(検証シリーズ)ボボ・ステンソン・トリオBobo Stenson Trio検証 アルバム「Serenity」
フリー・ジャズの世界から・・・・何が生まれたか?
このホボ・ステンソン・トリオ(スウェーデン)は、今年久々にリリースされた『Contra La indecisión』(ECM2582 5786976)(→)が素晴らしかった。そして既に過去に聴いていた二作『Reflections』(1993)、『Goodbye』(2005)を参考に、今年1月にここで感想を少々書いたのだが、この歴史あるトリオを、もう少し聴き込んでみよう思った次第。

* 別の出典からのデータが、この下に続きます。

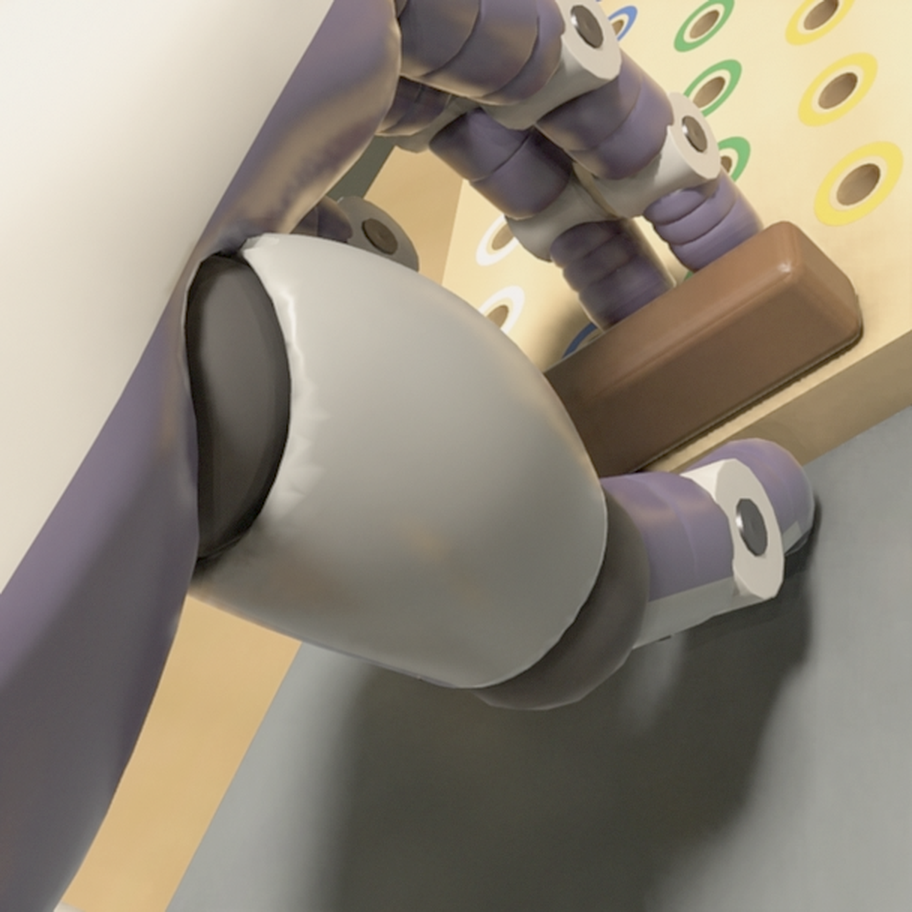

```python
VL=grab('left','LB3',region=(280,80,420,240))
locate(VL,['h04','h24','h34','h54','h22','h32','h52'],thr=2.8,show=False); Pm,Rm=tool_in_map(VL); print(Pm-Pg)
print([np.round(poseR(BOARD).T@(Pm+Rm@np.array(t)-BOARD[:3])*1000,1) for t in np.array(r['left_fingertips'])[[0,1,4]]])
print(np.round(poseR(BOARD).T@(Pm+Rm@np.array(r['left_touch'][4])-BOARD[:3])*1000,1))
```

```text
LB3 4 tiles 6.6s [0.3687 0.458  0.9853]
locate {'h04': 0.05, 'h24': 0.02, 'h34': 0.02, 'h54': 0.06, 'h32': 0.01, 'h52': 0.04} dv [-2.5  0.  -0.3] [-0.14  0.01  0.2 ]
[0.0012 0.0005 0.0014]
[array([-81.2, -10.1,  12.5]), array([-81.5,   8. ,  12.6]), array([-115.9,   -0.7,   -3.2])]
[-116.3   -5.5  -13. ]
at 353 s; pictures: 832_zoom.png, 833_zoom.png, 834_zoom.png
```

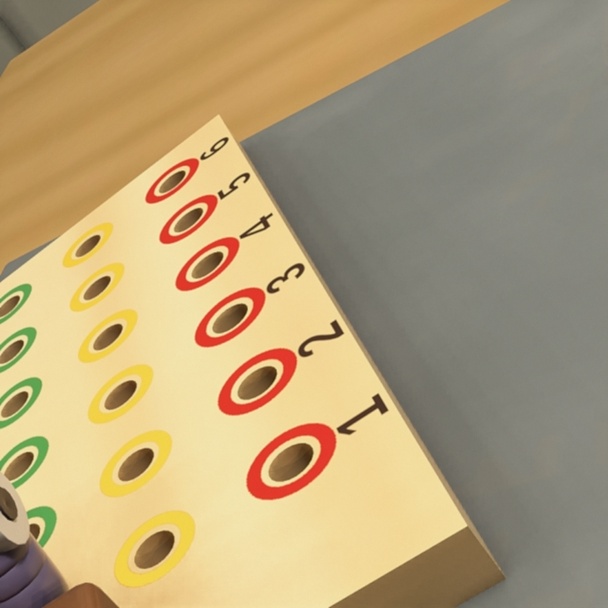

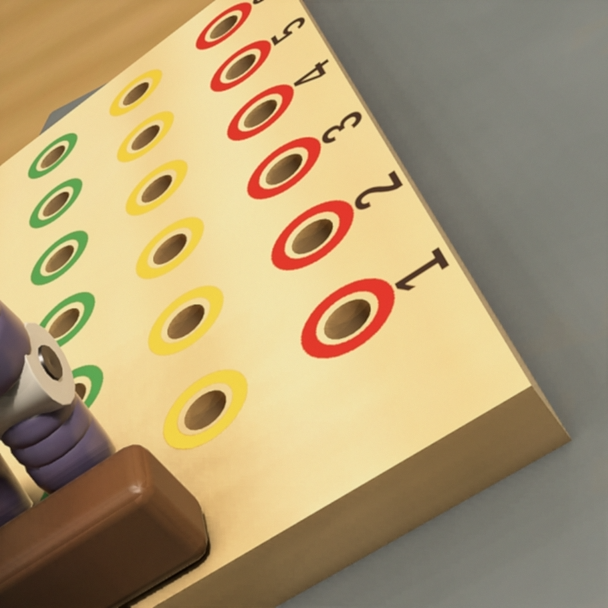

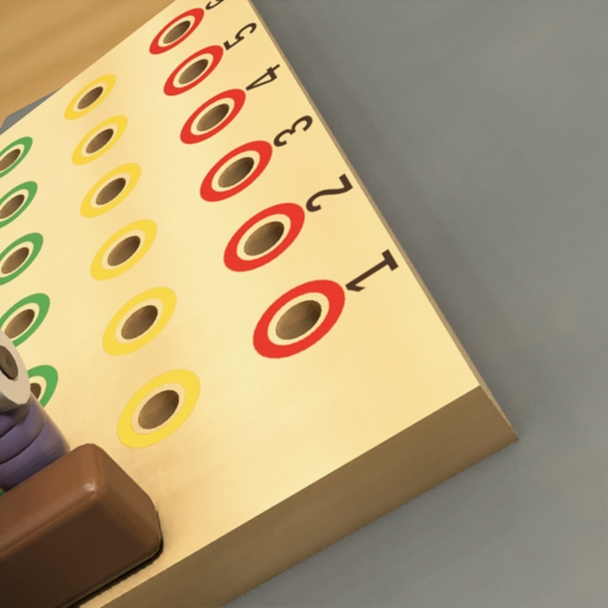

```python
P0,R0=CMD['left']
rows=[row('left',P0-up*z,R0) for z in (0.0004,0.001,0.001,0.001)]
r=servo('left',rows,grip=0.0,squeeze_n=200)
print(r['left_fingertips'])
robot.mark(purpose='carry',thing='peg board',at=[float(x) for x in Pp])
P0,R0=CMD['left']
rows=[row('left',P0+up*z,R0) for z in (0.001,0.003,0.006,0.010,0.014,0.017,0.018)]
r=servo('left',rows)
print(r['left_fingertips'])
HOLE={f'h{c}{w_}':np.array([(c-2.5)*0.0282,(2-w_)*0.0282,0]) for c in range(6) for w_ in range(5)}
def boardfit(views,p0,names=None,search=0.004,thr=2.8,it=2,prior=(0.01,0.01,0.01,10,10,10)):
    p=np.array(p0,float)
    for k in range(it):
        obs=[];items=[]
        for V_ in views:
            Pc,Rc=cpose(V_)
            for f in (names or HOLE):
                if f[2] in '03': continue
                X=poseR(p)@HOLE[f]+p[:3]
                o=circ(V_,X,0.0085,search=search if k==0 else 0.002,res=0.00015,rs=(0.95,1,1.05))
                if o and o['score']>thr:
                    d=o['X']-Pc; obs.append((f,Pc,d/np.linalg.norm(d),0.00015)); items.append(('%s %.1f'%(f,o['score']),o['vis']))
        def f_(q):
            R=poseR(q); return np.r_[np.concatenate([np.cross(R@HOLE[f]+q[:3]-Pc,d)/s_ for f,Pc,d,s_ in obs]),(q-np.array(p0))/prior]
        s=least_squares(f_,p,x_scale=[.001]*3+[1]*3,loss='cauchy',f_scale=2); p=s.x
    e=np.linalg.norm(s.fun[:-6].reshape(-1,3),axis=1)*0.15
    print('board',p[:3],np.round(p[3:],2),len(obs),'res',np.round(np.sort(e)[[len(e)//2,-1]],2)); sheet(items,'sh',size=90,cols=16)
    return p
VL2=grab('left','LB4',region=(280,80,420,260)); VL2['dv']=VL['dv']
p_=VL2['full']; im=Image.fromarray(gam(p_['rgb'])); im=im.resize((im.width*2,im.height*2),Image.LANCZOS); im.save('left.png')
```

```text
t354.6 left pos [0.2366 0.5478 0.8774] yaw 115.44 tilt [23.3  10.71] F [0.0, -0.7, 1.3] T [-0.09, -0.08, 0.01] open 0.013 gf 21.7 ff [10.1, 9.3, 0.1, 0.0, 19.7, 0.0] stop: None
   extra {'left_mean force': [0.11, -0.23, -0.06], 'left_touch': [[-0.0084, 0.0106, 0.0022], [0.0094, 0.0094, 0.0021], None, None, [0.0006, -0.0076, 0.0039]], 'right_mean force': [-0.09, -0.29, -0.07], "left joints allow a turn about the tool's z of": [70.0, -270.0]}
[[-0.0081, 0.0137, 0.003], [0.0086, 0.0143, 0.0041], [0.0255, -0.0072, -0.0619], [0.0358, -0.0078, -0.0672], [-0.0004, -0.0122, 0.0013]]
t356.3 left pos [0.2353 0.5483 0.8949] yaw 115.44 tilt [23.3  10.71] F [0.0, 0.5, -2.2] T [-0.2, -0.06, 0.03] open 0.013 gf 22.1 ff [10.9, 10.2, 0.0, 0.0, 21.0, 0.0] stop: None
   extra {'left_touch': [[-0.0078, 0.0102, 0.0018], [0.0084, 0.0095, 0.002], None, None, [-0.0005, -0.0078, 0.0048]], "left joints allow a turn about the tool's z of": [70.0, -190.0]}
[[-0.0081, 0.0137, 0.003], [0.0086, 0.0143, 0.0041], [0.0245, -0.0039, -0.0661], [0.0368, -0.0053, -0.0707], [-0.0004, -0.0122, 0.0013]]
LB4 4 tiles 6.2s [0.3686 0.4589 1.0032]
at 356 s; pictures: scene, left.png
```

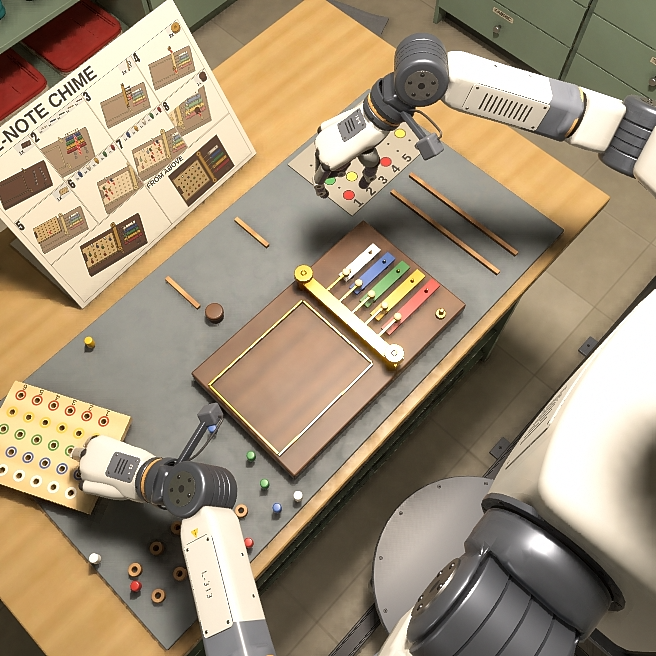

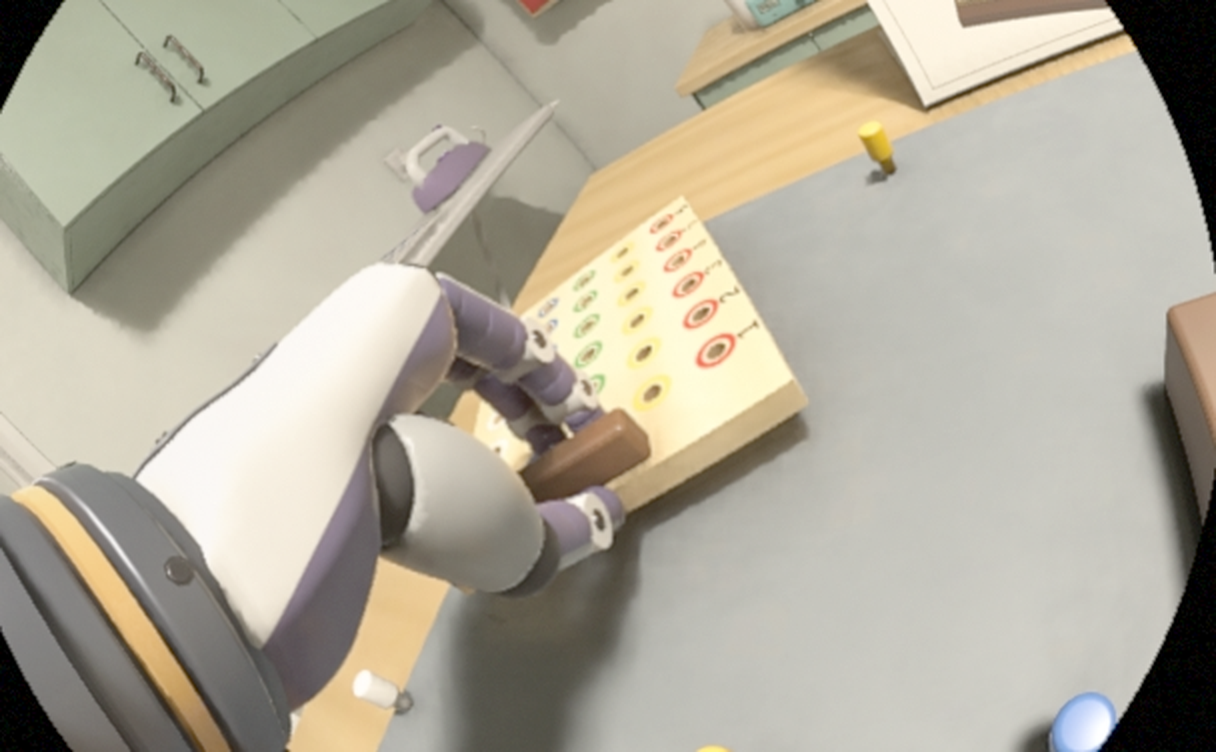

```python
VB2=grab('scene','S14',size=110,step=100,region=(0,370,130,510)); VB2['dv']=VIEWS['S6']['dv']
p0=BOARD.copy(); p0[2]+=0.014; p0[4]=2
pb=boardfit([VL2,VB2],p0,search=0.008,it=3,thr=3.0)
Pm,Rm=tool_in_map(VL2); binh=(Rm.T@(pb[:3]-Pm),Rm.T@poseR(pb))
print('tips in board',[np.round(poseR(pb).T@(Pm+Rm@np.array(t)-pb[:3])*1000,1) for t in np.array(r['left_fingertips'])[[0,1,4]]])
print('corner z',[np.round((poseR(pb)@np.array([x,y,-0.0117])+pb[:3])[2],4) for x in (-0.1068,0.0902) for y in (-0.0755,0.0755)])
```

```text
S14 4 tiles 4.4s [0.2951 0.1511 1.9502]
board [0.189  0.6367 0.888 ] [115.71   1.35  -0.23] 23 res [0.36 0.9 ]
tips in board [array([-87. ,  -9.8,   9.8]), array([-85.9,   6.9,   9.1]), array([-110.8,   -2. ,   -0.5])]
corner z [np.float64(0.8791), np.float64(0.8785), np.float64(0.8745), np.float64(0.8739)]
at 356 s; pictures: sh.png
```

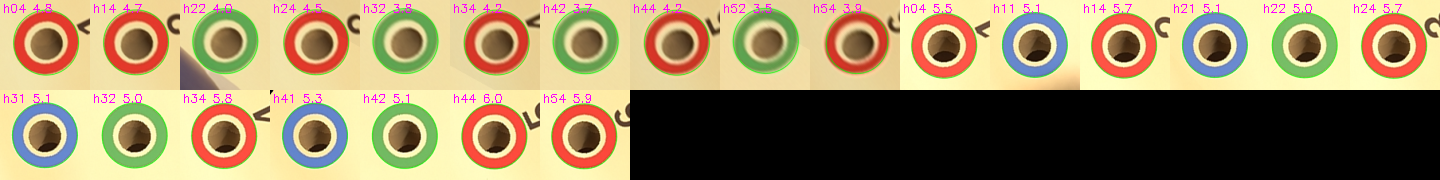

もともと私はアルバムを一枚の作品として聴くタイプであるので、ライブものは避けることが有り、その為聴き逃していたモノがある。しかし考えて見ると、ライブものが意外にそのトリオのその姿を如実に示すと思い、過去の8枚のアルバムの中で、2000年リリースの2枚組ライブ・アルバム『Serenity』を、ここで今になってアプローチしたのである。
<Jazz>
Bobo Stenson Trio 「Serenity」
ECM / GERM / ECM 1740/41 / 2000
Recorded April 1999 at HageGrden Music Center, Brunskog, Sweden
Recording Engineer : Åke Linton
Bobo Stenson : piano
Anders Jormin : double-bass
Jon Christensen : drums
スウェーデンの人気ベテラン・ピアニスト、ボボ・ステンソン(1944-)のリーダー・アルバム。アンデルス・ヨルミンとヨン・クリステンセンによるレギュラー・トリオ作品。ライブ演奏盤だが、そこにみるは、インプロを交えての濃密なインタープレイが楽しめるフリー・ジャズの一つの発展形、なかなかテンションも高い。録音も素晴らしくちょっとライブ盤とは思えない緻密性を感ずる。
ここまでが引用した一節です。